THE ONES THAT GOT AWAY …
Eamon Lynch, executive editor, Golf Magazine
The skies were angry that day, my friends. In late 2004 I played the Straits course at Whistling Straits in Wisconsin, on a day so foggy that I teed off on all four par 3s without a clear view of the flag. At the 197-yard 17th—aptly named Pinched Nerve—I stood over a 4-iron, but when I glanced back at the green it was lost in a thick, gray mist off Lake Michigan. But, like George Costanza wading into the waters to save that whale, I ignored my better instincts and pulled the trigger. It remains the only good shot I've ever hit on that hole: my pitch mark was a few feet short of the cup and my ball rested three inches from the rim. It remains my closest brush with a '1', a fact I'm often reminded of by my brother-in-law, Mat, a terrible golfer who made his ace a decade ago. He has the scorecard framed in his basement. That '1' helped him shoot 99.
Jeff Ritter, senior producer, Golf.com
In 2002 I was in my early 20s and living in a second-floor bachelor pad in suburban Detroit that overlooked the seventh hole of a par-3 executive course that wound through the apartment complex. The track charged $10 for a round, but I’d slip out my back door and play a few holes at dusk at least a couple of times a week. No. 7 was 145 yards, slightly uphill, and there were two large oaks on the front-left and front-right of the green, so you had to hit a straight, boring shot to make the putting surface. The oak on the left regularly gobbled up my low-fade shots. I always wanted to sneak out one night and chainsaw that damn thing down.
Anyway, one summer night, I hopped off my couch, grabbed my 8-iron, putter and one ball and strolled out to play the seventh hole while the Detroit Tigers game went to commercial. The sky was black, but the exterior lights from the apartment buildings gave me enough of a look to put a tee in the ground and take a swing. When I made contact, I knew I flushed it, but I never saw the ball come off the face of the club. I never heard it land.
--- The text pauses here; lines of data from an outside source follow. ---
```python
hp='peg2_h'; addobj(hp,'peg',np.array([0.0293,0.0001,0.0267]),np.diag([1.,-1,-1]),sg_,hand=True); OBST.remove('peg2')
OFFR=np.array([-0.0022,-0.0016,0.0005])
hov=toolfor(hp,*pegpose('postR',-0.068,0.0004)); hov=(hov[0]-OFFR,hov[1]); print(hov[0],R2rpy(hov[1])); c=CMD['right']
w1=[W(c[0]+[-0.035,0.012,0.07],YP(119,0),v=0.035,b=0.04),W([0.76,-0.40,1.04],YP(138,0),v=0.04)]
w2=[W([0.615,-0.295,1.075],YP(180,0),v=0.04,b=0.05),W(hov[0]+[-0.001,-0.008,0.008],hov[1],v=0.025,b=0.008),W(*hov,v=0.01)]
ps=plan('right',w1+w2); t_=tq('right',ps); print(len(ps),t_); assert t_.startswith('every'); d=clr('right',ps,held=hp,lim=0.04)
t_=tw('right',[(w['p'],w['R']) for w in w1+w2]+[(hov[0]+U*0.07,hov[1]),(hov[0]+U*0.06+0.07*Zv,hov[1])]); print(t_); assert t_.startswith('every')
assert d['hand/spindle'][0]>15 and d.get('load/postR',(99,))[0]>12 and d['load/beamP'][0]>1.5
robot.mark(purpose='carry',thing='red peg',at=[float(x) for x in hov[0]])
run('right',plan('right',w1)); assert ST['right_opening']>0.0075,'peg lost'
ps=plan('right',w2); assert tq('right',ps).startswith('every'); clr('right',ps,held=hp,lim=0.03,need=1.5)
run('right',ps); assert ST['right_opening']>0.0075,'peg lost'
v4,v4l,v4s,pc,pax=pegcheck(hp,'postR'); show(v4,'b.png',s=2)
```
As I walked up the rise to the green, squinting into the dark, I couldn’t see my ball. My neighbor, a twenty-something slacker who had — I was always pretty sure — an affinity for marijuana, was sitting in a folding chair on his balcony staring into the night. I hadn’t noticed him perched there until his voice cut through the dark:
“Nice f—— shot, dude.”
“Where is it?” I asked. Turns out the ball had somehow come to rest right behind the cup — no more than three inches off the lip. My stoned neighbor said my Titleist caught the edge of the hole on its way by, and gently rimmed out.
I tapped in with my 8-iron for birdie, and to this day that’s the closest I’ve ever come to an ace.
Those are the breaks, dude.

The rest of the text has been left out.